Essay #1: Opening Essay
The Writing Assignment
Describe the most important piece of writing you have ever done and tell why it was so important.
Hints for Success
- Reminder from the assignment sheet: The writing does not have to be a school piece; it can be a job application, an apology letter, or anything else that turned out to be important. You get to define what "important" means—perhaps it was important to you but not to anyone else.
- Note that you need to perform two tasks:
- Describe the most important piece of writing you have ever done.
- Tell why it was so important. (This really amounts to a brief cause/effect discussion.)

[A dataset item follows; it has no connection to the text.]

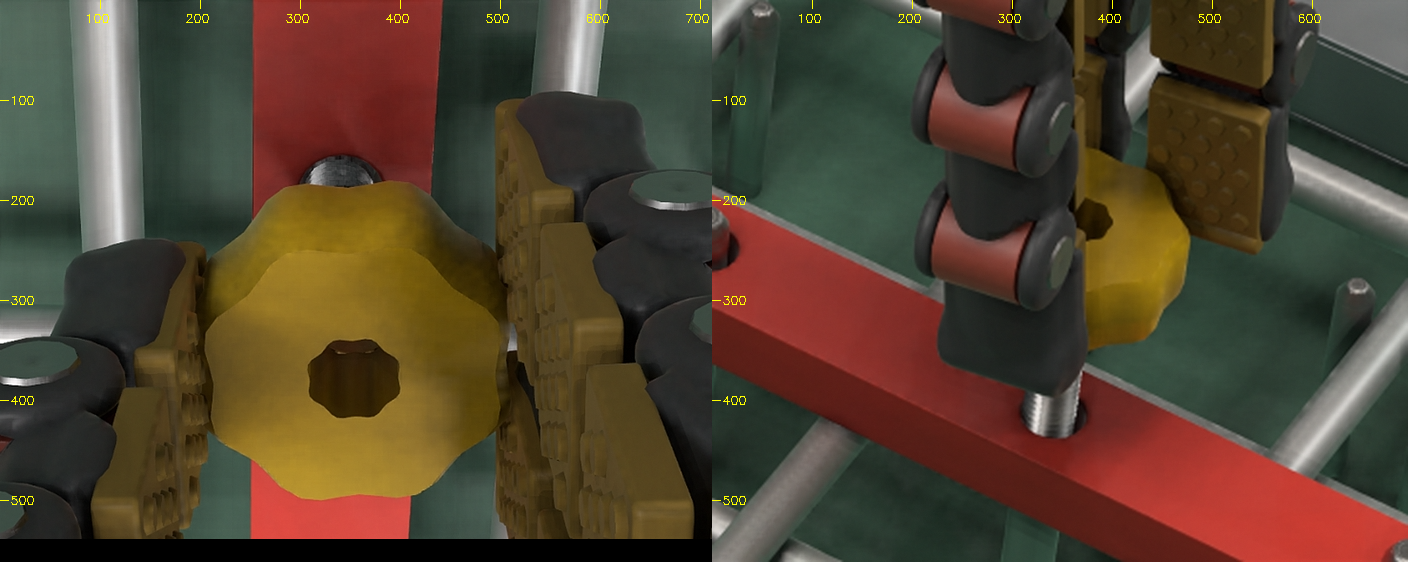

- Your primary audience for this essay is your instructor; your secondary audience is other students like yourself. This means that:
- Your audience does not know much about your personal private life or about your school district or neighborhood. You might have some explaining to do.
- You are not trying to blow the socks off a Ph.D., but you are not talking down to small children either. Don't spend a lot of time looking up impressive words to say simple things. Save the fake legal language for law school. Save the writing that's appropriate for 4-year-olds for your first group of children when you practice teach.
- The Kristi Stone essay is a good example of the sort of language you should be using.
- Though this is a personal essay, it should also be an academic essay, so leave out words such as "gonna" and "wanna." Do not use neighborhood slang in this essay.
- First-person pronouns (I, me, my, we, us our) are perfectly acceptable. The Kristi Stone essay would not have been better if she had written like this:
After a taste of success, writing became an obsession. One liked it almost as much as chocolate. As this writer moved from one grade to the next, the praise continued to follow. A little less explosive than fourth grade, but adequate. Eventually as the joy of expressing thought on paper palled a little, a new thought hit one: Honey, there's money in this.